Putin's game of chicken

In the meantime, Putin can use an elongated conflict to secure his position at home, using wartime legislation to imprison the already silenced opposition or dissenters.

Russia is ready to hold for long but is ultimately waiting until the wider world tires of supporting Ukraine, says McGlynn.

If aid and military support dry up, Putin expects to have an easier time attempting to reach his main goal – imposing his will on Ukraine.

Russia has already tried repeatedly to dissuade the international community from arming Kyiv, threatening a "global catastrophe," hinting at its nuclear arsenal.

On March 28, Russia attempted to raise the stakes by announcing it was open to storing nuclear weapons in Belarus, its neighbor and closest ally, also a dictatorship.

​​The need to maintain a united international effort to support Ukraine — and Moscow's belief that unity will fracture — is a looming issue about which Kyiv's NATO allies appear acutely aware.

Speaking in January 2023, a few weeks before his trip to Kyiv, U.S. President Joe Biden told reporters that "Putin expected Europe and the United States to weaken our resolve. He expected our support for Ukraine to crumble with time."

Biden was keen to emphasize that the Kremlin was wrong.
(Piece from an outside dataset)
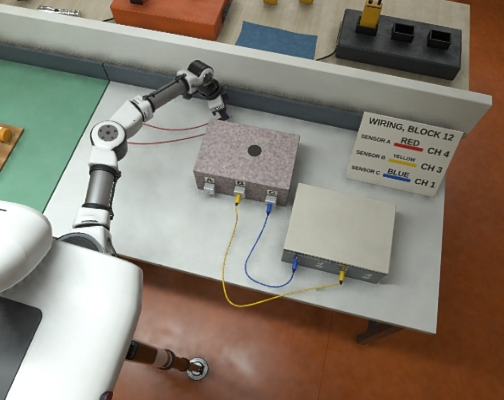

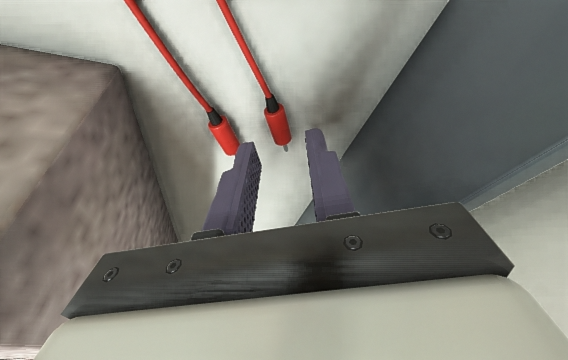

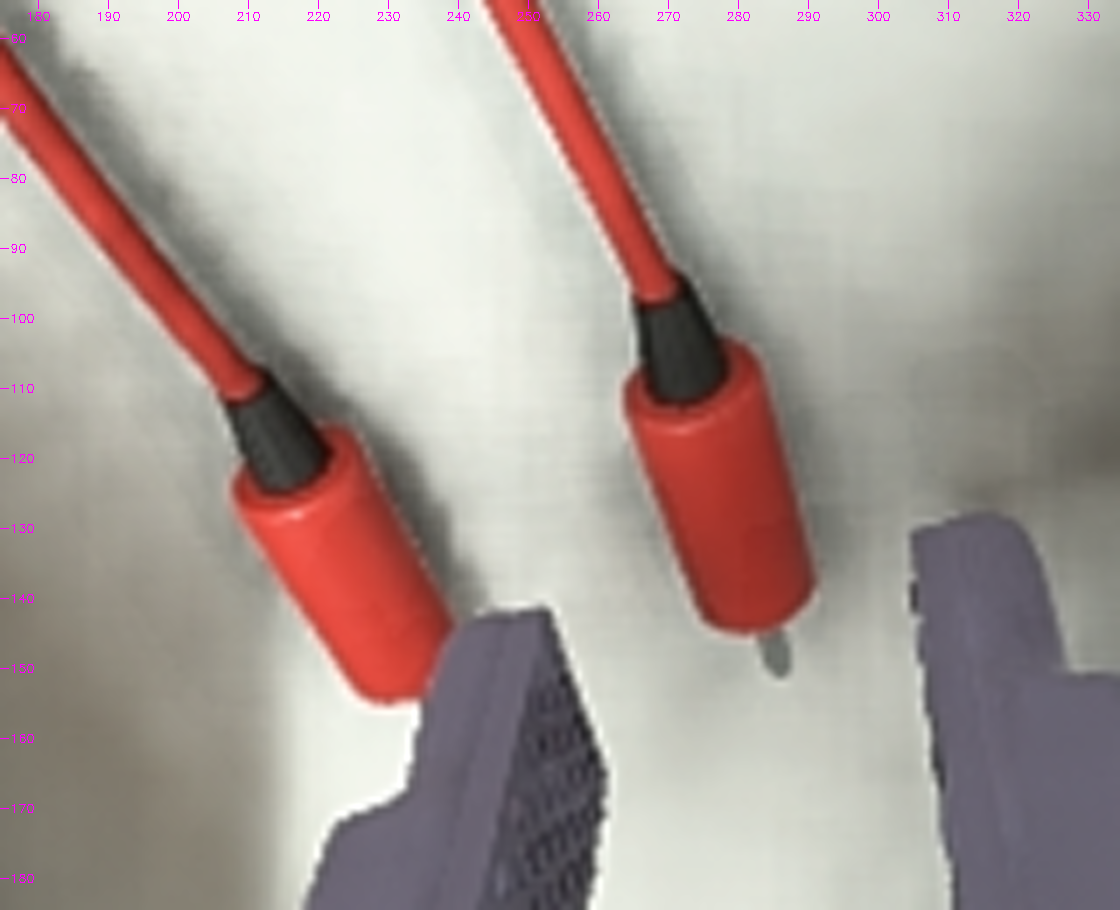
Yet support among the American public towards providing Ukraine with military aid is starting to fall.

A recent poll from The Associated Press-NORC Center for Public Affairs Research found that while 60 percent of U.S. adults favored sending Ukraine weapons in May 2022, that number had since fallen to 48 percent in Feb. 2023.
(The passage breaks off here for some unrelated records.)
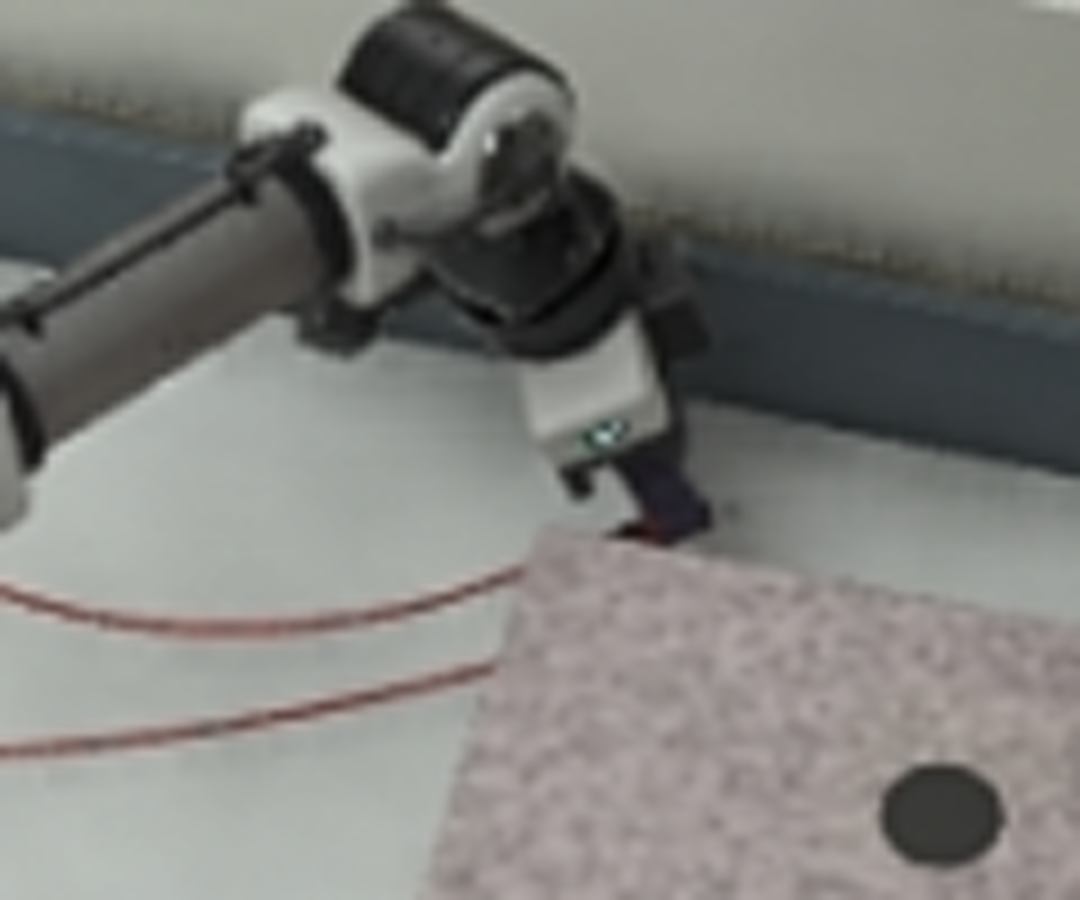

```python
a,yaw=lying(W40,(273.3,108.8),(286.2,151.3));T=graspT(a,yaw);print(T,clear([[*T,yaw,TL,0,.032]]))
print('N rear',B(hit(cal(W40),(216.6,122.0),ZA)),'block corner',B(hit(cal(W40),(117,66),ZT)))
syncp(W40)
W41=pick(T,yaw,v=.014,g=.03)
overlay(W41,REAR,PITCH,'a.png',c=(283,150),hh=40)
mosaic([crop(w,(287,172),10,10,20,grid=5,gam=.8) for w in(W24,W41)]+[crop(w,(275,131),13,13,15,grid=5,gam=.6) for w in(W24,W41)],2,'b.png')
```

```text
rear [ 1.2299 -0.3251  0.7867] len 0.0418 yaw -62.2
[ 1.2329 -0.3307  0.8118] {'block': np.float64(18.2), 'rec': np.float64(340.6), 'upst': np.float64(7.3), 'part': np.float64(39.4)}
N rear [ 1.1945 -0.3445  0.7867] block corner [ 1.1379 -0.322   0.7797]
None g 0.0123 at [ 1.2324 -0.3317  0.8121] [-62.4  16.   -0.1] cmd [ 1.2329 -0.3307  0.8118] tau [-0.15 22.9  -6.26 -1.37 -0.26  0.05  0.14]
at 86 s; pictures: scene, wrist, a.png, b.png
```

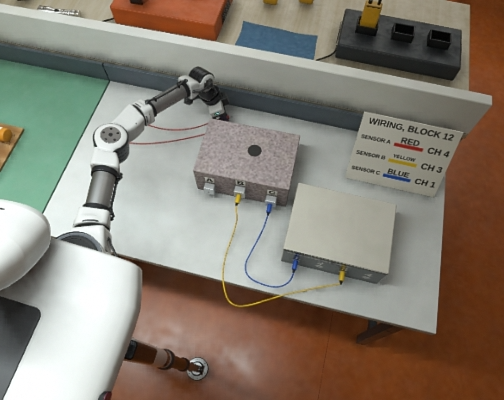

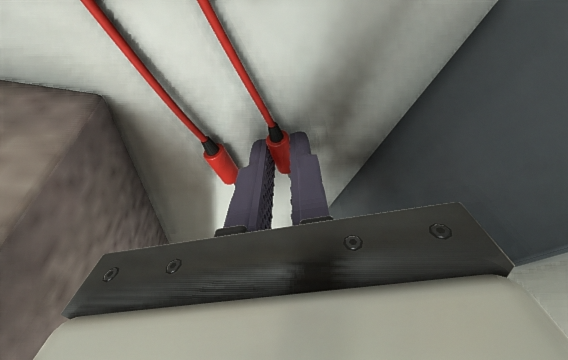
Ukraine is not reliant on the United States alone.

The Ukraine Defense Contact Group, an international coalition providing Kyiv with military aid, counts 54 countries among its members.

But the U.S. does make a particularly large contribution, having pledged more than $46 billion so far. The figure dwarfs military aid from other large donors, including the $5.1 billion promise from the U.K. and the $3.3 billion from the European Union.

If Putin does commit to long-term war, it may not be because he believes Moscow's troops can outlast indefinitely — but because he believes the offensive can last until the next U.S. election.

"A lot of people in Russia genuinely believe that they care more about Ukraine than the West does," says McGlynn. "They (still think they) will win because the West will buckle."